I am impressed by your community-cantered approach in Mexico, having the communities who need a medical worker decide who’s going to get the advanced medical training.

That’s how they do it in China, too. Another thing they do there is graduate doctors up from the ranks, so that you start out as a barefoot doctor, then you can become a physician’s assistant, and finally a doctor, instead of going right to the top once you’ve received your M.D.

What’s been the effect on the young American premeds who worked in your program? Some of them must be doctors by now.

Yes. There are about twenty of them, most of them still in their training. They’re all committed to the kinds of changes we’ve been talking about. They’re all talking about trying to find a way to establish the same kind of special sharing-based relationship with a community that we’ve had in the Ajoya area.

You know, to me it’s a tragedy that people coming out of medical schools and the other healing professions are so often deprived of this real human closeness. It’s one thing to have a patient come into a hospital nice to him, and to have him be grateful, but it’s quite another to be a real member of the community where you live, to be involved with all the members of family from birth on up.

That doesn’t seem to happen with the way medicine is practiced here. The doctor relates to his colleagues, but in many cases there’s a great deal of social and psychological distance between doctors and their patients.

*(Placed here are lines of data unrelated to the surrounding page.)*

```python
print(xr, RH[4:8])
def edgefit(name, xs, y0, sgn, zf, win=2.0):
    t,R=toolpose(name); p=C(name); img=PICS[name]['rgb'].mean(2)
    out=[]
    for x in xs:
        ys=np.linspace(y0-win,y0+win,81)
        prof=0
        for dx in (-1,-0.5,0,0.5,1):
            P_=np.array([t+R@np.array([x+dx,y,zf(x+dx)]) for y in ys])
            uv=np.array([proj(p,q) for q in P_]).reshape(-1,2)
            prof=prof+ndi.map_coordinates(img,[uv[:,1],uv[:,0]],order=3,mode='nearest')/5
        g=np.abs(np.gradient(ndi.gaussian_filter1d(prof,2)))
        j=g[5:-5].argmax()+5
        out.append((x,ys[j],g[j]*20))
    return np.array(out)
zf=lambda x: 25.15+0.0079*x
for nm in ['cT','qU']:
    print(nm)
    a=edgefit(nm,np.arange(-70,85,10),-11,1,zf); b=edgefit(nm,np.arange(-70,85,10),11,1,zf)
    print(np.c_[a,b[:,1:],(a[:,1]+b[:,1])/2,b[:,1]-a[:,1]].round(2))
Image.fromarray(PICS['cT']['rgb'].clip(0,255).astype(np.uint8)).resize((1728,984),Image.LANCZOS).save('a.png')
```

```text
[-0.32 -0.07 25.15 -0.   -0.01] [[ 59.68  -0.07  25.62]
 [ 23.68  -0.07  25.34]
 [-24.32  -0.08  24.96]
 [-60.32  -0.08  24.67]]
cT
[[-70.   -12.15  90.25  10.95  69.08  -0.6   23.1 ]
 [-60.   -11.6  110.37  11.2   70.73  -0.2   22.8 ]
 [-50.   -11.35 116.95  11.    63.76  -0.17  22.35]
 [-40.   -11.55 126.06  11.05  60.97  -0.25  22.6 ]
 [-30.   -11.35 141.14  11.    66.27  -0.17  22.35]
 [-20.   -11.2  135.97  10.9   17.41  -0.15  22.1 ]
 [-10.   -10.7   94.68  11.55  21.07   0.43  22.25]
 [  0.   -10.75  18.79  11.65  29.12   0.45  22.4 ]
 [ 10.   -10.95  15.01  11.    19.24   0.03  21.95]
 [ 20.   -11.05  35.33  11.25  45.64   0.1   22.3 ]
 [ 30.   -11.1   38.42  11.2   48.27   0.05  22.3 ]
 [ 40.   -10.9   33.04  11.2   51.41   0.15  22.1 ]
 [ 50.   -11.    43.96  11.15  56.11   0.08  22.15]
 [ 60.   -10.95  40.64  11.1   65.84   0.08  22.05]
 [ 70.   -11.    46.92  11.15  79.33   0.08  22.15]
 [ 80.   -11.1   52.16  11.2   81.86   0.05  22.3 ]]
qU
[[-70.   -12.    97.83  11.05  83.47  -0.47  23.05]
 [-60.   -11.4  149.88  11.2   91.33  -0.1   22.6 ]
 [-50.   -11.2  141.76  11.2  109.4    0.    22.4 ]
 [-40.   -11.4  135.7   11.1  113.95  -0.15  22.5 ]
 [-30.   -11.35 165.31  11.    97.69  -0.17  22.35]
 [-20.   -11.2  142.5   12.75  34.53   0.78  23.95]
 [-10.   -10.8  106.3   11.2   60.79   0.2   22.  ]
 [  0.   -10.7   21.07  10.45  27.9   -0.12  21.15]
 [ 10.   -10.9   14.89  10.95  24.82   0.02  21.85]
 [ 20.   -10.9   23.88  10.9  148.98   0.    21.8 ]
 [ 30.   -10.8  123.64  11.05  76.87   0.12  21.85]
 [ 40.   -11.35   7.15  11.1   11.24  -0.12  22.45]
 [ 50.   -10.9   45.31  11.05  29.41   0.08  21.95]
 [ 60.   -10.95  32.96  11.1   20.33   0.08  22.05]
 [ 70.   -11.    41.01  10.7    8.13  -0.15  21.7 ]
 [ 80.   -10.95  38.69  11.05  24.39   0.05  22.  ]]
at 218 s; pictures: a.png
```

And that’s everybody’s loss.

Yes. The doctor’s as much as the patient’s. What I would encourage the young person interested in being a health worker to do is not to start medical school until he or she has lived in community with people, and established some sense of his or her ability to relate in human terms. It would be very good to have already developed a warmth and affection for a particular community before going to medical school, to have had a chance to engage in a wide range of community activities and involvements. Then if he or she does go on to medical school, to go through it with eyes open, critically, and with the plan of taking back to the community what will be of use to it.

You were saying that you thought a turn toward self-care in this country would have a beneficial effect on other countries, too.

Yes. As it is now, when students from undeveloped countries come here for medical training, we train them to depend on our highly technological way of medicine, and we socialize them to want to make a lot of money. As a result, they’re not trained to practice the kind of medicine their countries need, and they end up staying here or going to some other rich country.

When we support medical programs in these countries, we tend to build costly, elaborate hospitals in big cities, serving the elite, ignoring the majority of the people. We support programs to force birth control on the poor when they are so poor that they desperately need a big family to survive. What we should do is help them get a better standard of living, and they’ll regulate the size of their own families.

The health decisions we make in America will have a terrific impact on the health of people in the poorer countries. I don’t think we can afford to think of our health as something separate from the health of the rest.